Club cricket participation numbers dropped by 64,000 in a single year from 2013 to 2014, meaning growth, retention and junior player pathway became increasingly important. The ECB’s template club mission statement is naturally participation-based, establishing clear road maps for juniors, women and girls, disabled people and those from ethnic minorities, while encouraging clubs to become integral to their local community. If you wish to receive central funding, you must tick a lot of boxes. You don’t need to be perfect, but you must prove you’re trying to address areas of weakness.

Aim one of the ECB club mission template is ‘To harness and develop all young cricketers so they have the opportunity to contribute to the game of cricket at all levels and play a central role in club cricket life’. In the last decade, many clubs have made a thriving junior section central to their mission. Finchamstead CC’s mission statement is ‘To ensure that every boy and girl is introduced to the game and is given the opportunity to progress through a structured coaching and support programme’. They also identified the need to reach out and provide coaching to children in local schools.

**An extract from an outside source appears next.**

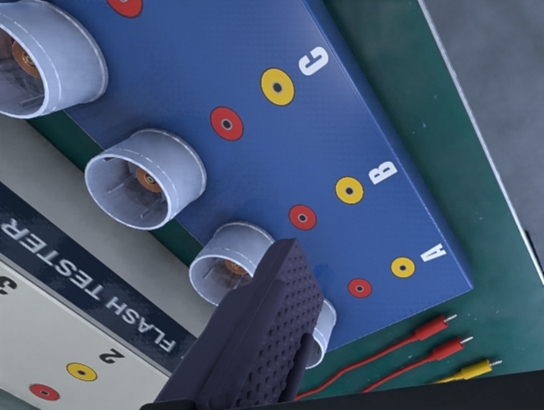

When Michael Brown, president of Burnley CC, is asked what his club’s primary objectives are, he doesn’t need a moment to reflect. “There are three goals,” says the former Middlesex and Surrey batsman. “One, to ensure the performance of the first XI is of a sufficient standard to deliver a product to attract new players and new kids. Success is attractive for sponsors and supporters, and you get revenues from people coming to watch. Two, sufficiently investing in our junior section, through coaching and facilities, to grow the quantity of kids coming through our junior set-up. And three, running the business in a prudent manner yet not being afraid to invest in future growth.”

Brown’s chief objectives have all been addressed in recent years. Burnley CC recruited three top-level batsmen in the off-season to boost on-field success – players of the right age, character and pedigree to hopefully become club mainstays. They’ve also invested in a whole new net facility and increased their coaching budgets, with a Level 4 coach now overseeing training. The Lancashire club have also gone from £70,000 of balance sheet debt to a net cash position. They’ve also spent a large chunk of their UK Sport grant on improving the function room, which in turn generates revenue.

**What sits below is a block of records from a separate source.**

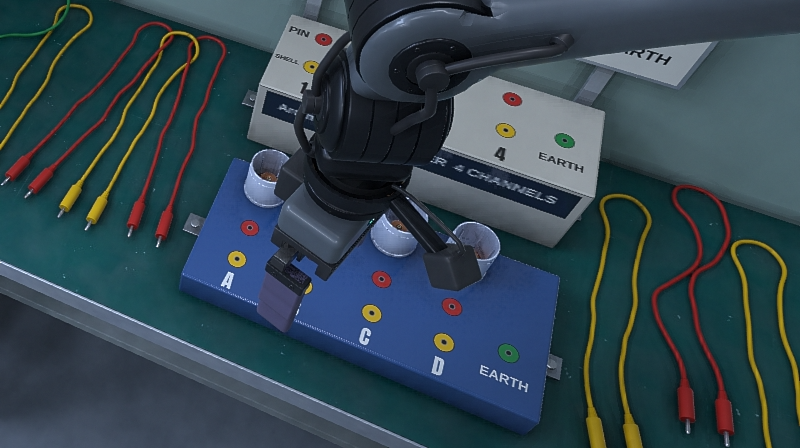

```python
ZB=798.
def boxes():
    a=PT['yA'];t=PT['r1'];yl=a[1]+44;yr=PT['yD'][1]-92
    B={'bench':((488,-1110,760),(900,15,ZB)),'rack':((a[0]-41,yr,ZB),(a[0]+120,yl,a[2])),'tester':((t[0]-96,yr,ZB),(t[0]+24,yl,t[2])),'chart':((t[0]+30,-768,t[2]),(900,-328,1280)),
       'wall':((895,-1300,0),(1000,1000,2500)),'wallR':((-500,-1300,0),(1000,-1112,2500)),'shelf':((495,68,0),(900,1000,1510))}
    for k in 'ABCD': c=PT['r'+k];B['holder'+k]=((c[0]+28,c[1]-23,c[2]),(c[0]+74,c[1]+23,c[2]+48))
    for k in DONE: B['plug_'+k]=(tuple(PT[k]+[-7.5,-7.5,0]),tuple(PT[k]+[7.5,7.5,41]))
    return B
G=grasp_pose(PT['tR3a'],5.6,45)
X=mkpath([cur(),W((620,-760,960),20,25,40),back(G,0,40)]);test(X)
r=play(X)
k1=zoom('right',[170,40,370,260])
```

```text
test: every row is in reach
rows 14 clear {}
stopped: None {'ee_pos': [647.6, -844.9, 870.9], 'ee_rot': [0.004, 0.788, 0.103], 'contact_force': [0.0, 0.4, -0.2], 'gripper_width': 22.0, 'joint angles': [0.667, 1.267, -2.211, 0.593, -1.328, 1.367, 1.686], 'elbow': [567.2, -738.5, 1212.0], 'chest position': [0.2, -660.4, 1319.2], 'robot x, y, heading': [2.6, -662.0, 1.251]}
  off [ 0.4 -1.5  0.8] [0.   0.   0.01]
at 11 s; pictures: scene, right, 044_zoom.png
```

Burnley is a big club, but on-field success needn’t be the key driver for all clubs. During one strategy meeting at my club, the sub-committee proposed that the first XI was the shop window of the club and therefore should strive to reach as high a level as possible. This was met with resistance from our chairman, who insisted success should be a by-product of a well-run club and that a club shouldn’t set out to reach a certain level. He had known clubs who had paid mercenaries and reached for the stars only for feeble foundations to crumble into extinction. It was a sobering point.

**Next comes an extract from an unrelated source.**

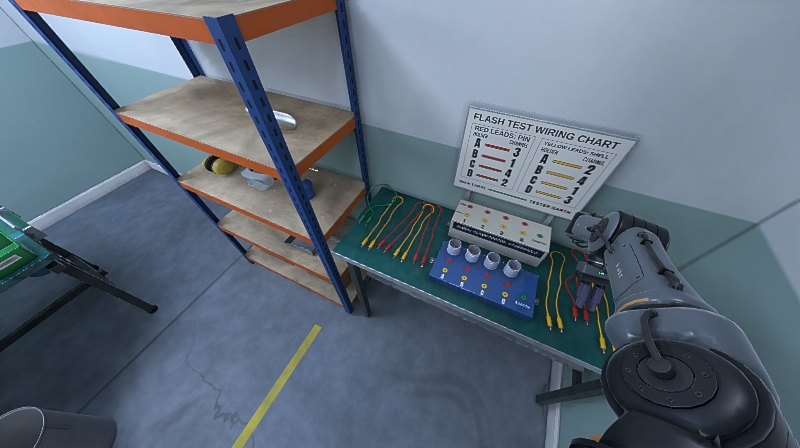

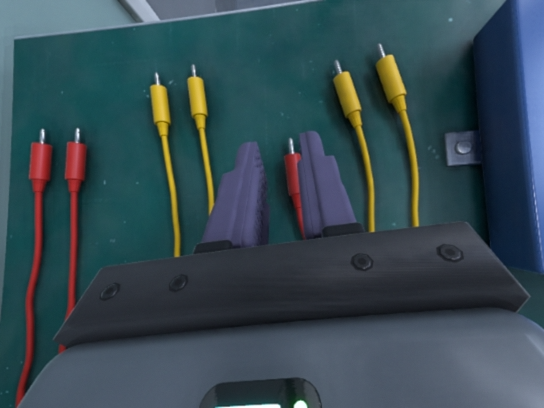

“We want to get into the Premier League but why do we really need to?” says the chairman at my local club. “We don’t have a divine right. Why is being in Division One a disaster? People are still enjoying their cricket; why make success and promotion the be-all and end-all? Laying the foundations is so important. You can have a target of trying to reach the Premier League in two or three years, but that doesn’t drive everything – that should be the outcome of doing everything else correctly. You shouldn’t buy or hurry success. If you try to force your way in with weak foundations you’ll crumble. You’re not just managing a first team.”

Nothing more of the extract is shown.